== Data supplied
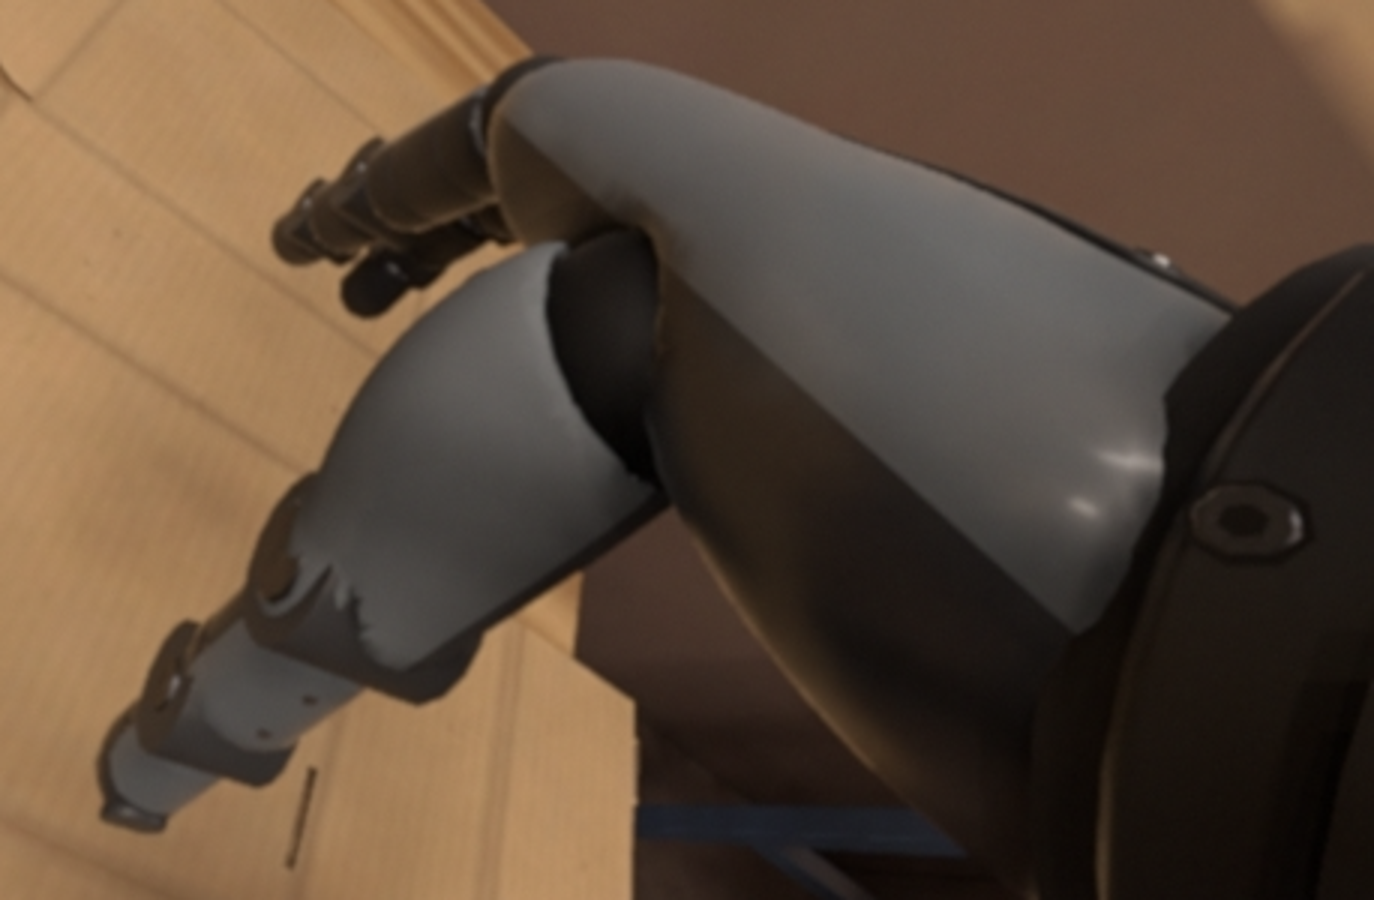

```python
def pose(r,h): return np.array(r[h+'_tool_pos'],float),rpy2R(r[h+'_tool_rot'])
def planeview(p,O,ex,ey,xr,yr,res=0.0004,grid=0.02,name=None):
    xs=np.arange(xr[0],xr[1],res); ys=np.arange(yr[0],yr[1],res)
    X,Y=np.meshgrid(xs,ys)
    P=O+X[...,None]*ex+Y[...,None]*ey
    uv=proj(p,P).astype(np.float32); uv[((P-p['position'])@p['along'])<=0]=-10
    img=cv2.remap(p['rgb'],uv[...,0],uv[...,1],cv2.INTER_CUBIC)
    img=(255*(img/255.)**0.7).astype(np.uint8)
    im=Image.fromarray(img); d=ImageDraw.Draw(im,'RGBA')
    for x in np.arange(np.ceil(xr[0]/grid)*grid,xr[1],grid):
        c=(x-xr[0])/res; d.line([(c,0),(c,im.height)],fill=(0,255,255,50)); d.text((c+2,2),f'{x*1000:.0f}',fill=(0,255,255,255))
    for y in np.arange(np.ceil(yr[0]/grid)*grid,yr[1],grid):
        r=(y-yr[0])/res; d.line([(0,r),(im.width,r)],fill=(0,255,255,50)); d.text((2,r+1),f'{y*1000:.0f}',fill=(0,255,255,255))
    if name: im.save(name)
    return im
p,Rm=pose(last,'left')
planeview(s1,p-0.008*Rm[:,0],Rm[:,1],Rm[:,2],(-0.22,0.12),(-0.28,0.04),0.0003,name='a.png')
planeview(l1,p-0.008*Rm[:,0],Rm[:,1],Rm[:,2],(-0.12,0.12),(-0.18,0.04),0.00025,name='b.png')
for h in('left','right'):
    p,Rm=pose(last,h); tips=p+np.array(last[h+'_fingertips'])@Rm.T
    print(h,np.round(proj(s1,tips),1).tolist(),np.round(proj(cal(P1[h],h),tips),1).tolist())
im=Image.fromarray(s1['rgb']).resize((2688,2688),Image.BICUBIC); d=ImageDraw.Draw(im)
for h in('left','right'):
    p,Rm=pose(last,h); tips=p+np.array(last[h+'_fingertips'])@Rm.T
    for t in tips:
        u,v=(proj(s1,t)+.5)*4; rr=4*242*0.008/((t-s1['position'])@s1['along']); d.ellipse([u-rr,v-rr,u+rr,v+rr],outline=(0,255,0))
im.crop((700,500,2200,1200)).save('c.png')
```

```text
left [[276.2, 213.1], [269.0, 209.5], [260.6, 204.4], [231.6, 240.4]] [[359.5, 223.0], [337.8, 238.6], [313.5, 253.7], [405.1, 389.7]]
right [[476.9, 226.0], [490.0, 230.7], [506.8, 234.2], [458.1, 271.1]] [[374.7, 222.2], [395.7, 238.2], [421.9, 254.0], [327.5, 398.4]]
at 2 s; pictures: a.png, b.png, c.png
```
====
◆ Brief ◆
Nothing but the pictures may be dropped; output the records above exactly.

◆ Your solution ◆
```python
def pose(r,h): return np.array(r[h+'_tool_pos'],float),rpy2R(r[h+'_tool_rot'])
def planeview(p,O,ex,ey,xr,yr,res=0.0004,grid=0.02,name=None):
    xs=np.arange(xr[0],xr[1],res); ys=np.arange(yr[0],yr[1],res)
    X,Y=np.meshgrid(xs,ys)
    P=O+X[...,None]*ex+Y[...,None]*ey
    uv=proj(p,P).astype(np.float32); uv[((P-p['position'])@p['along'])<=0]=-10
    img=cv2.remap(p['rgb'],uv[...,0],uv[...,1],cv2.INTER_CUBIC)
    img=(255*(img/255.)**0.7).astype(np.uint8)
    im=Image.fromarray(img); d=ImageDraw.Draw(im,'RGBA')
    for x in np.arange(np.ceil(xr[0]/grid)*grid,xr[1],grid):
        c=(x-xr[0])/res; d.line([(c,0),(c,im.height)],fill=(0,255,255,50)); d.text((c+2,2),f'{x*1000:.0f}',fill=(0,255,255,255))
    for y in np.arange(np.ceil(yr[0]/grid)*grid,yr[1],grid):
        r=(y-yr[0])/res; d.line([(0,r),(im.width,r)],fill=(0,255,255,50)); d.text((2,r+1),f'{y*1000:.0f}',fill=(0,255,255,255))
    if name: im.save(name)
    return im
p,Rm=pose(last,'left')
planeview(s1,p-0.008*Rm[:,0],Rm[:,1],Rm[:,2],(-0.22,0.12),(-0.28,0.04),0.0003,name='a.png')
planeview(l1,p-0.008*Rm[:,0],Rm[:,1],Rm[:,2],(-0.12,0.12),(-0.18,0.04),0.00025,name='b.png')
for h in('left','right'):
    p,Rm=pose(last,h); tips=p+np.array(last[h+'_fingertips'])@Rm.T
    print(h,np.round(proj(s1,tips),1).tolist(),np.round(proj(cal(P1[h],h),tips),1).tolist())
im=Image.fromarray(s1['rgb']).resize((2688,2688),Image.BICUBIC); d=ImageDraw.Draw(im)
for h in('left','right'):
    p,Rm=pose(last,h); tips=p+np.array(last[h+'_fingertips'])@Rm.T
    for t in tips:
        u,v=(proj(s1,t)+.5)*4; rr=4*242*0.008/((t-s1['position'])@s1['along']); d.ellipse([u-rr,v-rr,u+rr,v+rr],outline=(0,255,0))
im.crop((700,500,2200,1200)).save('c.png')
```

```text
left [[276.2, 213.1], [269.0, 209.5], [260.6, 204.4], [231.6, 240.4]] [[359.5, 223.0], [337.8, 238.6], [313.5, 253.7], [405.1, 389.7]]
right [[476.9, 226.0], [490.0, 230.7], [506.8, 234.2], [458.1, 271.1]] [[374.7, 222.2], [395.7, 238.2], [421.9, 254.0], [327.5, 398.4]]
at 2 s; pictures: a.png, b.png, c.png
```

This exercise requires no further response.